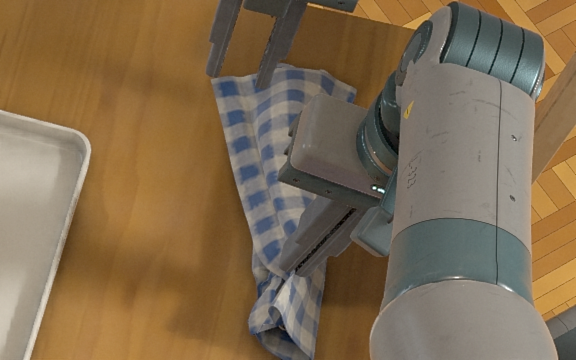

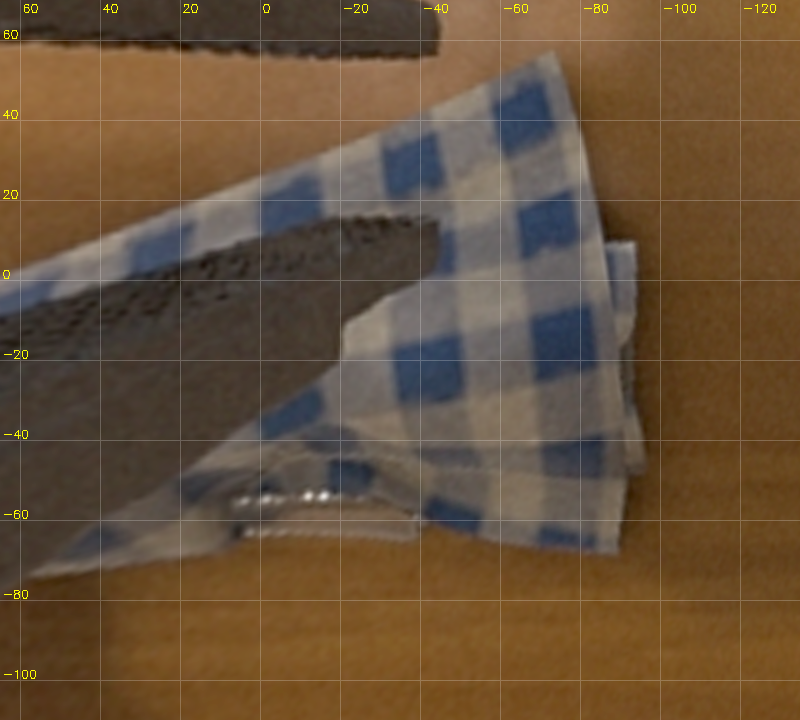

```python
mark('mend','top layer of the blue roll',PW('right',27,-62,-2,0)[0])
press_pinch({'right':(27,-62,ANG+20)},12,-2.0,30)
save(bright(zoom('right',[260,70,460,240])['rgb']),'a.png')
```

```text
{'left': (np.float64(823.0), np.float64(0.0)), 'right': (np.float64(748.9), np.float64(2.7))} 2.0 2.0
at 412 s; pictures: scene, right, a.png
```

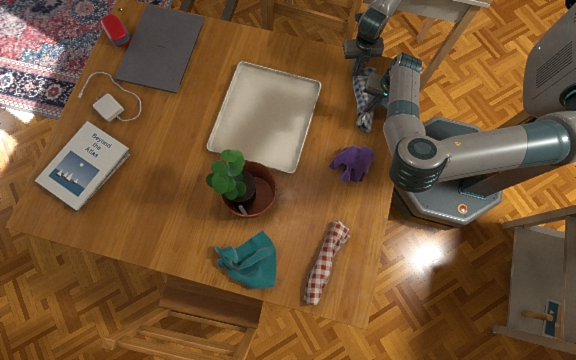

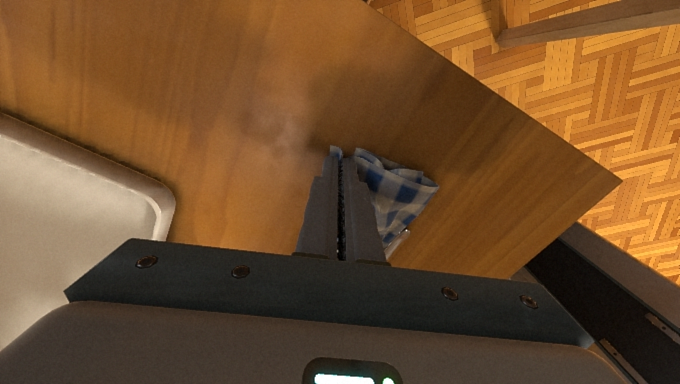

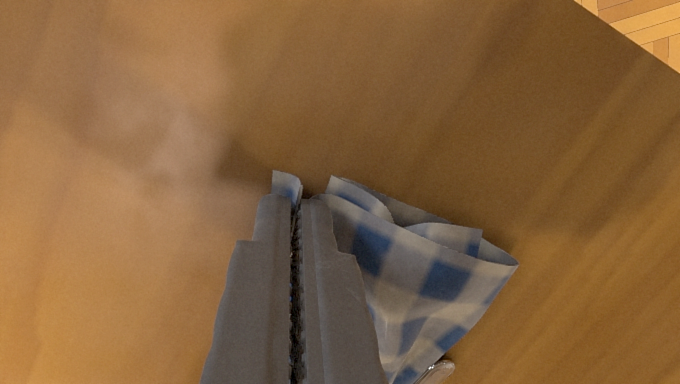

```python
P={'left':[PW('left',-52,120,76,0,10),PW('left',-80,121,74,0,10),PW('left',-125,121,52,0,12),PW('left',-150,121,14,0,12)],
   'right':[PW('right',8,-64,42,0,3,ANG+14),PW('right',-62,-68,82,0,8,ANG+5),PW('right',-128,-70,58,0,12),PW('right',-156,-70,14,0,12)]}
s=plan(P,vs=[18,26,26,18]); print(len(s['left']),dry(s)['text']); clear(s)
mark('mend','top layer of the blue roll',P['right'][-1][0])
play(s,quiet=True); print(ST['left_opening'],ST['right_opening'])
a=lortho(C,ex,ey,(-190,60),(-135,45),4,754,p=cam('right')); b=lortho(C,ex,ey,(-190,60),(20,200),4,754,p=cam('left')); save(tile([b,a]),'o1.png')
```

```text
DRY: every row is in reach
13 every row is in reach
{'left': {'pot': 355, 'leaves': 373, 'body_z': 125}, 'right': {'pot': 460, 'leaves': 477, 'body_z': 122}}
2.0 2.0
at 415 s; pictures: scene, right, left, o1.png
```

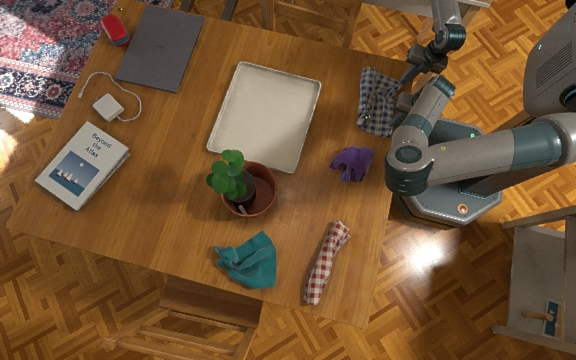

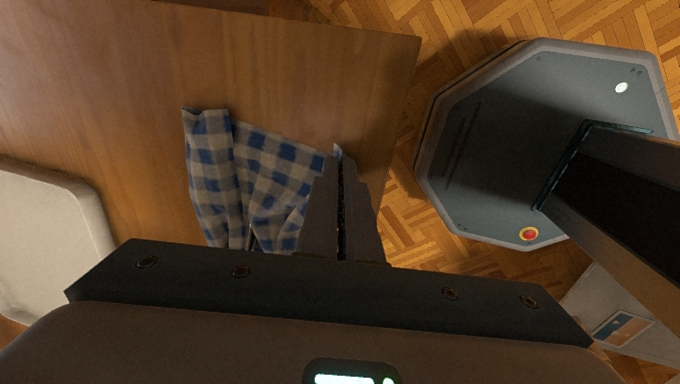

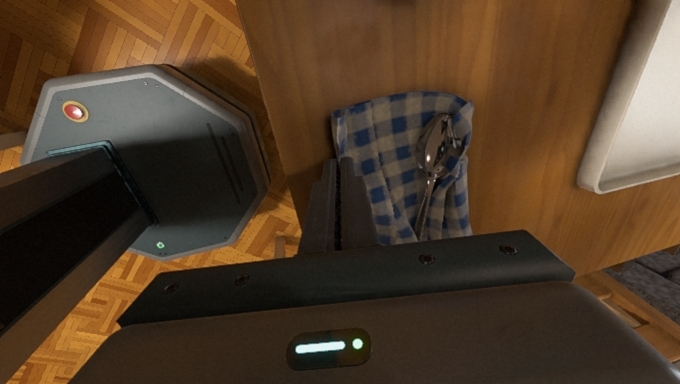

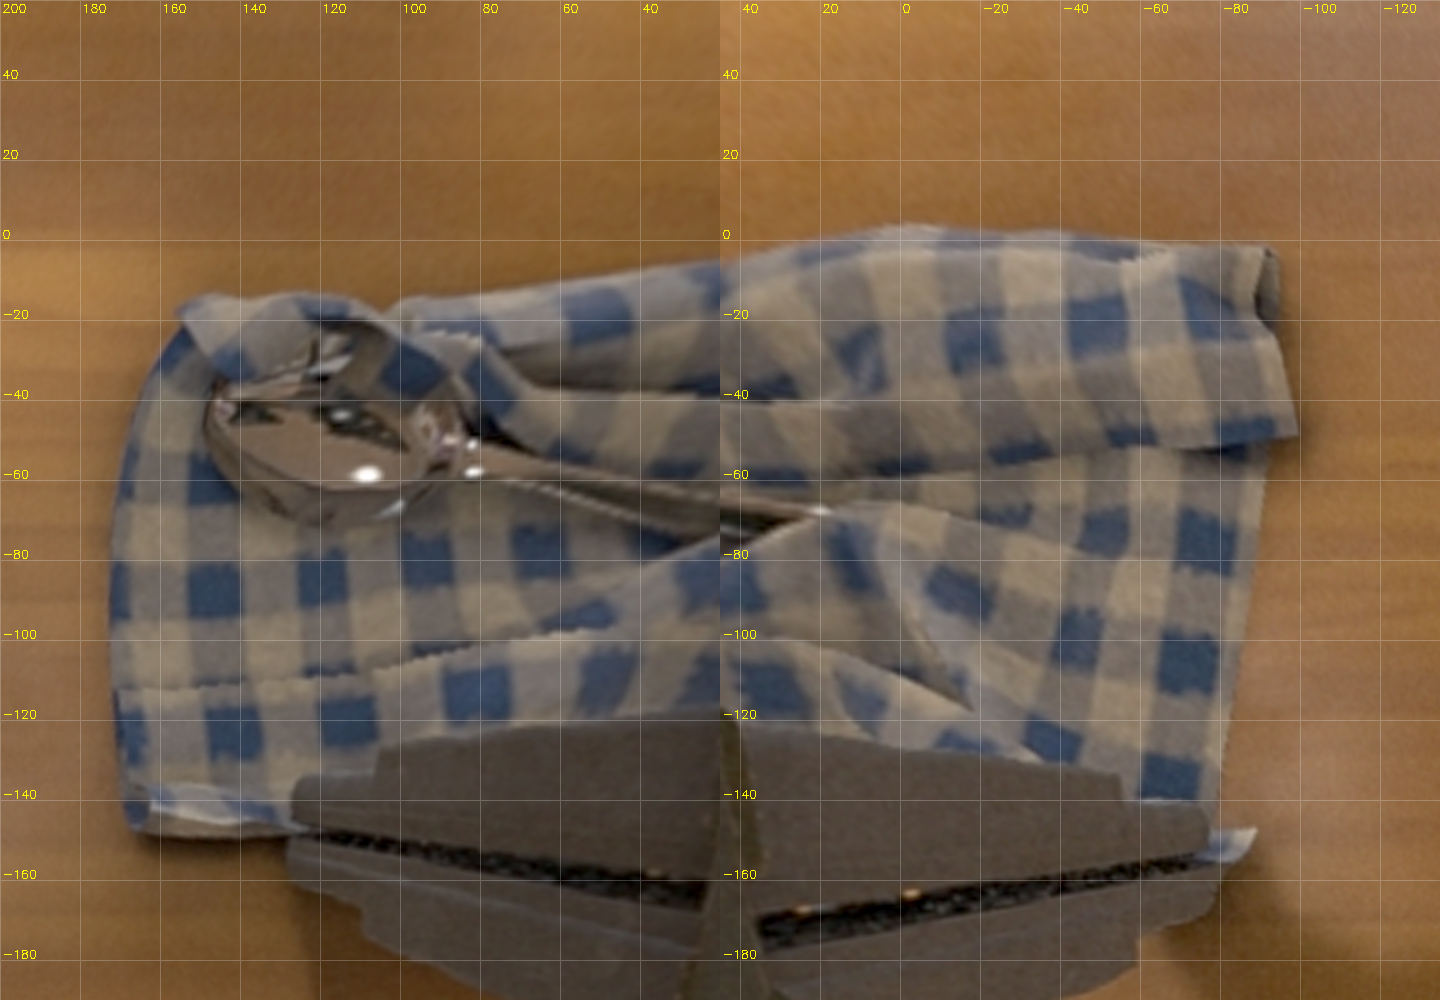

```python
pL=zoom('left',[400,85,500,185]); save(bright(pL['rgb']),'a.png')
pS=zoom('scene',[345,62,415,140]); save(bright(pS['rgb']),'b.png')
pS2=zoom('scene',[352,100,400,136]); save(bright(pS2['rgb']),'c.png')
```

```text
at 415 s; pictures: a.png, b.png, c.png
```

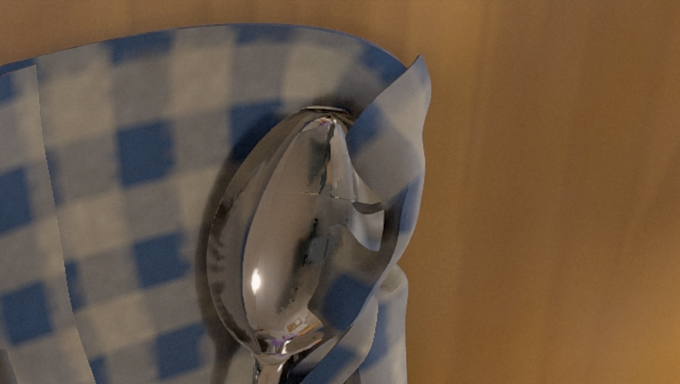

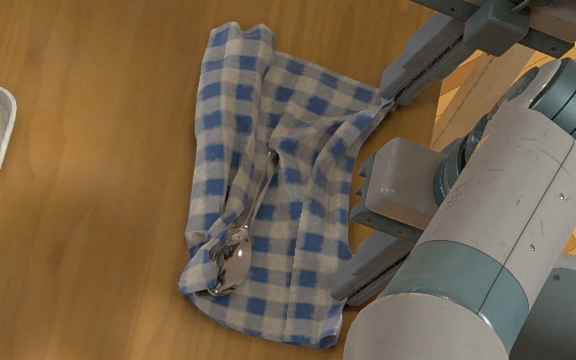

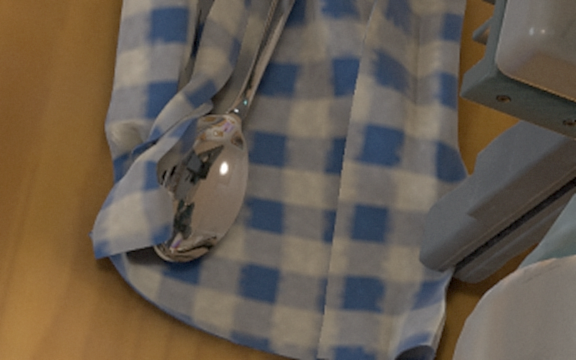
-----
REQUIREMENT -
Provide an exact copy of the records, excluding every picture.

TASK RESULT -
```python
mark('mend','top layer of the blue roll',PW('right',27,-62,-2,0)[0])
press_pinch({'right':(27,-62,ANG+20)},12,-2.0,30)
save(bright(zoom('right',[260,70,460,240])['rgb']),'a.png')
```

```text
{'left': (np.float64(823.0), np.float64(0.0)), 'right': (np.float64(748.9), np.float64(2.7))} 2.0 2.0
at 412 s; pictures: scene, right, a.png
```




```python
P={'left':[PW('left',-52,120,76,0,10),PW('left',-80,121,74,0,10),PW('left',-125,121,52,0,12),PW('left',-150,121,14,0,12)],
   'right':[PW('right',8,-64,42,0,3,ANG+14),PW('right',-62,-68,82,0,8,ANG+5),PW('right',-128,-70,58,0,12),PW('right',-156,-70,14,0,12)]}
s=plan(P,vs=[18,26,26,18]); print(len(s['left']),dry(s)['text']); clear(s)
mark('mend','top layer of the blue roll',P['right'][-1][0])
play(s,quiet=True); print(ST['left_opening'],ST['right_opening'])
a=lortho(C,ex,ey,(-190,60),(-135,45),4,754,p=cam('right')); b=lortho(C,ex,ey,(-190,60),(20,200),4,754,p=cam('left')); save(tile([b,a]),'o1.png')
```

```text
DRY: every row is in reach
13 every row is in reach
{'left': {'pot': 355, 'leaves': 373, 'body_z': 125}, 'right': {'pot': 460, 'leaves': 477, 'body_z': 122}}
2.0 2.0
at 415 s; pictures: scene, right, left, o1.png
```





```python
pL=zoom('left',[400,85,500,185]); save(bright(pL['rgb']),'a.png')
pS=zoom('scene',[345,62,415,140]); save(bright(pS['rgb']),'b.png')
pS2=zoom('scene',[352,100,400,136]); save(bright(pS2['rgb']),'c.png')
```

```text
at 415 s; pictures: a.png, b.png, c.png
```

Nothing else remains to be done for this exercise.